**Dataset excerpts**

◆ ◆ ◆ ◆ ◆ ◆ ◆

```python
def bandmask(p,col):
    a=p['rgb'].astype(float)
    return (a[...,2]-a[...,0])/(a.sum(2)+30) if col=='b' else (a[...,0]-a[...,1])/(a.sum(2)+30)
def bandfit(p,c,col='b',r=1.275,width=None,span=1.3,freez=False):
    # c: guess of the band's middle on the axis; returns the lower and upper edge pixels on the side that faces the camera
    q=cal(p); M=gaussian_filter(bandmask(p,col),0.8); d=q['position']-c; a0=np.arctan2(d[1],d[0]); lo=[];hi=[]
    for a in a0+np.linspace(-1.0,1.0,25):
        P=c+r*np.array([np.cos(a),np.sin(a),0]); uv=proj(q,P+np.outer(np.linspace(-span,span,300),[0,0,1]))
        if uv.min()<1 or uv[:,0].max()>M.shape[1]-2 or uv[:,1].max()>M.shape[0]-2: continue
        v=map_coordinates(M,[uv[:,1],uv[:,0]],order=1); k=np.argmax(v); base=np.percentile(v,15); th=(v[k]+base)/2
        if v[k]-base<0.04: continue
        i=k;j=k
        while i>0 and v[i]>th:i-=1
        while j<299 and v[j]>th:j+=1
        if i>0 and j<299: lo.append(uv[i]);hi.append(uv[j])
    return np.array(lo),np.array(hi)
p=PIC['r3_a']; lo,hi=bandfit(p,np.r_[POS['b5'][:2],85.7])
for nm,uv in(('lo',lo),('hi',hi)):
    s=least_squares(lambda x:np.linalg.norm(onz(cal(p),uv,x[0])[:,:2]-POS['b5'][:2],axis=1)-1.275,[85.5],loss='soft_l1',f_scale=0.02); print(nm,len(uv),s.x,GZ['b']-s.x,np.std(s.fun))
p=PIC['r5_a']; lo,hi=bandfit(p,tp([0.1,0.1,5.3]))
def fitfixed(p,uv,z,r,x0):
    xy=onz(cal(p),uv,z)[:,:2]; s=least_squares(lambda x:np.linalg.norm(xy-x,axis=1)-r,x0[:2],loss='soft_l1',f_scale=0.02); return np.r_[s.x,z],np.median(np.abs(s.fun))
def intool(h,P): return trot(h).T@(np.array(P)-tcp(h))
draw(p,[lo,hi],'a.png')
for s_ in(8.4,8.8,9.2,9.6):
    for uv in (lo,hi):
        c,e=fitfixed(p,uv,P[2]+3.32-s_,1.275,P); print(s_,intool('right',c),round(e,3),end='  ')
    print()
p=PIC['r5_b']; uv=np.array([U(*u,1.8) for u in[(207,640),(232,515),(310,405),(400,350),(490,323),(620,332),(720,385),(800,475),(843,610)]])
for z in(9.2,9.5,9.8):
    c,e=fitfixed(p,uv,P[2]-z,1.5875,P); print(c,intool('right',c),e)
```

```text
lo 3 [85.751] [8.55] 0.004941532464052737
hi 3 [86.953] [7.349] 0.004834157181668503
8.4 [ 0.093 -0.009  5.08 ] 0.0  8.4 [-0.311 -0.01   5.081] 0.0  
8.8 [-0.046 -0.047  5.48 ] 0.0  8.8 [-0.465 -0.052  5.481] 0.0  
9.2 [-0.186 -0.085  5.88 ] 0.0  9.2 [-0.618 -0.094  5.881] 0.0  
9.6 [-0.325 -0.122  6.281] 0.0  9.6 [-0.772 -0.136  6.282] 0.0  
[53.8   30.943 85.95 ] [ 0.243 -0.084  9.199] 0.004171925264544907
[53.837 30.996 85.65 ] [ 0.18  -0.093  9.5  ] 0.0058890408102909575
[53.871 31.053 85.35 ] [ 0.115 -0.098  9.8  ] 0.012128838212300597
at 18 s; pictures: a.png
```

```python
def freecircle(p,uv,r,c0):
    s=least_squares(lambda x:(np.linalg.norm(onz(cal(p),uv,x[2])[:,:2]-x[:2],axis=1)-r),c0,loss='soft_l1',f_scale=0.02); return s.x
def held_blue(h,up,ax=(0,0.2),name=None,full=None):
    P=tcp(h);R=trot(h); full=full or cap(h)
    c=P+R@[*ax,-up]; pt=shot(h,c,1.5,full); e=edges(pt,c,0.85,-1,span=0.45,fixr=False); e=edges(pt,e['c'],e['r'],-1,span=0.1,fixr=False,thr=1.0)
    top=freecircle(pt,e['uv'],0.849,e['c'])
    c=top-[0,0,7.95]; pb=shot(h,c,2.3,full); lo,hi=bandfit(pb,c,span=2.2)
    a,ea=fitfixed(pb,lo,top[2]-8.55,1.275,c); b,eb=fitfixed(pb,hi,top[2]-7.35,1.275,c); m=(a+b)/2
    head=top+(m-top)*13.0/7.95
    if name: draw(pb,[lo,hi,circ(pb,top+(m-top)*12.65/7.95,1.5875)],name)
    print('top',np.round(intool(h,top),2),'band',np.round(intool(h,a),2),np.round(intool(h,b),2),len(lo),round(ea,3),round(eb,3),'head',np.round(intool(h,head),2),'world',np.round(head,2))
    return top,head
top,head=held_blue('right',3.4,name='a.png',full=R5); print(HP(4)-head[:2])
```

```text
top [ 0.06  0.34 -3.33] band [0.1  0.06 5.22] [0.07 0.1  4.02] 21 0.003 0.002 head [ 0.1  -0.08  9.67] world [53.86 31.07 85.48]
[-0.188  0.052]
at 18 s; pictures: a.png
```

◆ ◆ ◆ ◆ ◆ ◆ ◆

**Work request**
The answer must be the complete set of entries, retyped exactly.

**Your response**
```python
def bandmask(p,col):
    a=p['rgb'].astype(float)
    return (a[...,2]-a[...,0])/(a.sum(2)+30) if col=='b' else (a[...,0]-a[...,1])/(a.sum(2)+30)
def bandfit(p,c,col='b',r=1.275,width=None,span=1.3,freez=False):
    # c: guess of the band's middle on the axis; returns the lower and upper edge pixels on the side that faces the camera
    q=cal(p); M=gaussian_filter(bandmask(p,col),0.8); d=q['position']-c; a0=np.arctan2(d[1],d[0]); lo=[];hi=[]
    for a in a0+np.linspace(-1.0,1.0,25):
        P=c+r*np.array([np.cos(a),np.sin(a),0]); uv=proj(q,P+np.outer(np.linspace(-span,span,300),[0,0,1]))
        if uv.min()<1 or uv[:,0].max()>M.shape[1]-2 or uv[:,1].max()>M.shape[0]-2: continue
        v=map_coordinates(M,[uv[:,1],uv[:,0]],order=1); k=np.argmax(v); base=np.percentile(v,15); th=(v[k]+base)/2
        if v[k]-base<0.04: continue
        i=k;j=k
        while i>0 and v[i]>th:i-=1
        while j<299 and v[j]>th:j+=1
        if i>0 and j<299: lo.append(uv[i]);hi.append(uv[j])
    return np.array(lo),np.array(hi)
p=PIC['r3_a']; lo,hi=bandfit(p,np.r_[POS['b5'][:2],85.7])
for nm,uv in(('lo',lo),('hi',hi)):
    s=least_squares(lambda x:np.linalg.norm(onz(cal(p),uv,x[0])[:,:2]-POS['b5'][:2],axis=1)-1.275,[85.5],loss='soft_l1',f_scale=0.02); print(nm,len(uv),s.x,GZ['b']-s.x,np.std(s.fun))
p=PIC['r5_a']; lo,hi=bandfit(p,tp([0.1,0.1,5.3]))
def fitfixed(p,uv,z,r,x0):
    xy=onz(cal(p),uv,z)[:,:2]; s=least_squares(lambda x:np.linalg.norm(xy-x,axis=1)-r,x0[:2],loss='soft_l1',f_scale=0.02); return np.r_[s.x,z],np.median(np.abs(s.fun))
def intool(h,P): return trot(h).T@(np.array(P)-tcp(h))
draw(p,[lo,hi],'a.png')
for s_ in(8.4,8.8,9.2,9.6):
    for uv in (lo,hi):
        c,e=fitfixed(p,uv,P[2]+3.32-s_,1.275,P); print(s_,intool('right',c),round(e,3),end='  ')
    print()
p=PIC['r5_b']; uv=np.array([U(*u,1.8) for u in[(207,640),(232,515),(310,405),(400,350),(490,323),(620,332),(720,385),(800,475),(843,610)]])
for z in(9.2,9.5,9.8):
    c,e=fitfixed(p,uv,P[2]-z,1.5875,P); print(c,intool('right',c),e)
```

```text
lo 3 [85.751] [8.55] 0.004941532464052737
hi 3 [86.953] [7.349] 0.004834157181668503
8.4 [ 0.093 -0.009  5.08 ] 0.0  8.4 [-0.311 -0.01   5.081] 0.0  
8.8 [-0.046 -0.047  5.48 ] 0.0  8.8 [-0.465 -0.052  5.481] 0.0  
9.2 [-0.186 -0.085  5.88 ] 0.0  9.2 [-0.618 -0.094  5.881] 0.0  
9.6 [-0.325 -0.122  6.281] 0.0  9.6 [-0.772 -0.136  6.282] 0.0  
[53.8   30.943 85.95 ] [ 0.243 -0.084  9.199] 0.004171925264544907
[53.837 30.996 85.65 ] [ 0.18  -0.093  9.5  ] 0.0058890408102909575
[53.871 31.053 85.35 ] [ 0.115 -0.098  9.8  ] 0.012128838212300597
at 18 s; pictures: a.png
```

```python
def freecircle(p,uv,r,c0):
    s=least_squares(lambda x:(np.linalg.norm(onz(cal(p),uv,x[2])[:,:2]-x[:2],axis=1)-r),c0,loss='soft_l1',f_scale=0.02); return s.x
def held_blue(h,up,ax=(0,0.2),name=None,full=None):
    P=tcp(h);R=trot(h); full=full or cap(h)
    c=P+R@[*ax,-up]; pt=shot(h,c,1.5,full); e=edges(pt,c,0.85,-1,span=0.45,fixr=False); e=edges(pt,e['c'],e['r'],-1,span=0.1,fixr=False,thr=1.0)
    top=freecircle(pt,e['uv'],0.849,e['c'])
    c=top-[0,0,7.95]; pb=shot(h,c,2.3,full); lo,hi=bandfit(pb,c,span=2.2)
    a,ea=fitfixed(pb,lo,top[2]-8.55,1.275,c); b,eb=fitfixed(pb,hi,top[2]-7.35,1.275,c); m=(a+b)/2
    head=top+(m-top)*13.0/7.95
    if name: draw(pb,[lo,hi,circ(pb,top+(m-top)*12.65/7.95,1.5875)],name)
    print('top',np.round(intool(h,top),2),'band',np.round(intool(h,a),2),np.round(intool(h,b),2),len(lo),round(ea,3),round(eb,3),'head',np.round(intool(h,head),2),'world',np.round(head,2))
    return top,head
top,head=held_blue('right',3.4,name='a.png',full=R5); print(HP(4)-head[:2])
```

```text
top [ 0.06  0.34 -3.33] band [0.1  0.06 5.22] [0.07 0.1  4.02] 21 0.003 0.002 head [ 0.1  -0.08  9.67] world [53.86 31.07 85.48]
[-0.188  0.052]
at 18 s; pictures: a.png
```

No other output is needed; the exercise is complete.